Written on Wednesday, September 21, 2016 | 10:20:00 PM

Serves : servings 

Preparation time : 30 minutes 

Ingredients : 
- ½ cup orange juice
- ¼ cup snipped fresh cilantro
- 1 teaspoon finely shredded lime peel
- 2 tablespoons lime juice
- 1 fresh jalapeño chile pepper, seeded and finely chopped*
- 3 cloves garlic, minced
- 1½ teaspoons cornstarch
- 1⁄8 teaspoon salt
- 1⁄8 teaspoon black pepper
- 2 teaspoons cooking oil
- 1 medium red sweet pepper, cut into thin strips
- 1 12-ounce package frozen cooked and crumbled ground meat substitute (soy protein)
- 1 cup frozen whole kernel corn
- 8 6-inch corn tortillas
- ½ cup light sour cream

Preparation Method :
1) For sauce, in a small bowl combine orange juice, cilantro, lime peel, lime juice, jalapeño pepper, garlic, cornstarch, salt, and black pepper. Set aside.

2) In a large nonstick skillet heat oil over medium-high heat. Add sweet pepper strips; cook and stir until crisp-tender. Remove sweet pepper strips.

3) Add soy protein crumbles to skillet. Cook, stirring occasionally, for 3 to 4 minutes or until heated through. Stir in corn. Stir sauce; add to skillet. Cook and stir until thickened and bubbly. Reduce heat; cook and stir for 2 minutes more. Return sweet pepper strips to skillet; stir to combine.

4) Wrap tortillas in microwave-safe paper towels. Microwave on 100 percent power (high) for 45 to 60 seconds or until warm. Divide the pepper mixture among tortillas and top with sour cream. Fold the tortillas over the filling.

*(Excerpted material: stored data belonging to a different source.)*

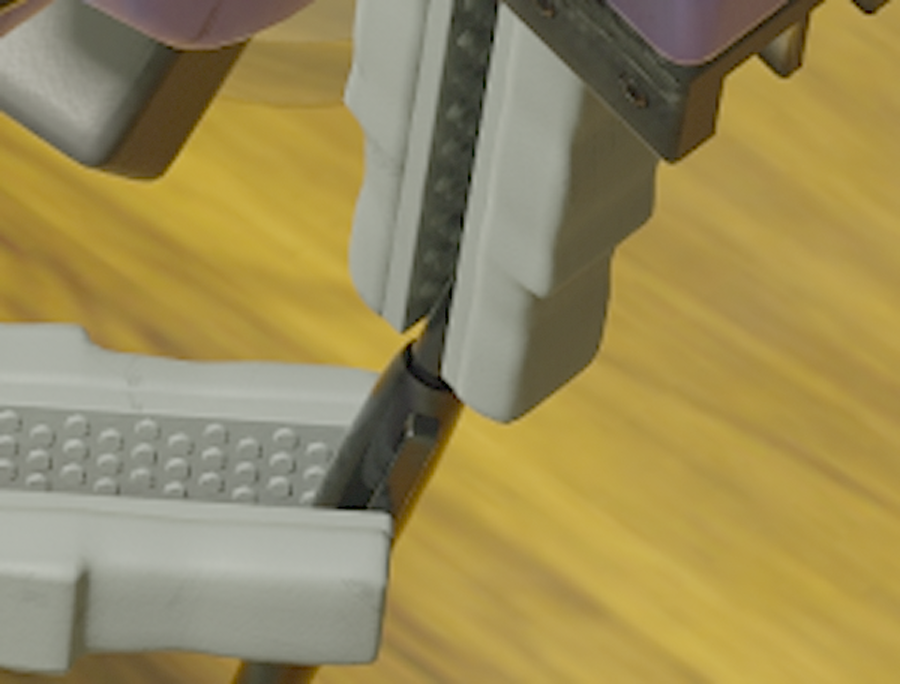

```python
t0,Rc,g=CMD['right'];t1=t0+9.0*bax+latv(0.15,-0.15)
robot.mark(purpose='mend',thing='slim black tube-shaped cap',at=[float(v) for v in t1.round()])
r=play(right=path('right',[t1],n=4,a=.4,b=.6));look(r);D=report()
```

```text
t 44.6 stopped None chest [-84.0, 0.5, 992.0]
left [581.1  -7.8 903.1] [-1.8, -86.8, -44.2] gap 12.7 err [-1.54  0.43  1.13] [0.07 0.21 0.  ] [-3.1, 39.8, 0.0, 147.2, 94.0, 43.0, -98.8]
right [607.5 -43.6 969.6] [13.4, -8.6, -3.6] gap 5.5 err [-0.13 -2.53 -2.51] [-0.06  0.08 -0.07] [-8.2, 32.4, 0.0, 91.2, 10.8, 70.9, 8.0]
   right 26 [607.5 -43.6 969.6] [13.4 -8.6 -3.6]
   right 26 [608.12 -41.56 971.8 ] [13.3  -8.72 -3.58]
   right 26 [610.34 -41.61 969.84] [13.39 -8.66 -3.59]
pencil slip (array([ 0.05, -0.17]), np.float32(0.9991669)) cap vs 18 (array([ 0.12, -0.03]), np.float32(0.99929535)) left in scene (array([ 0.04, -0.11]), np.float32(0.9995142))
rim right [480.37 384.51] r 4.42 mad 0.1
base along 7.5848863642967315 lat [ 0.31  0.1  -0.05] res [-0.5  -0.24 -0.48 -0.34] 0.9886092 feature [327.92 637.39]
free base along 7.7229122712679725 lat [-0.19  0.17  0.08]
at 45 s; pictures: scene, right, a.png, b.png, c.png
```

*test kitchen tip: Because chile peppers contain volatile oils that can burn your skin and eyes, avoid direct contact with them as much as possible. When working with chile peppers, wear plastic or rubber gloves. If your bare hands do touch the peppers, wash your hands and nails well with soap and warm water.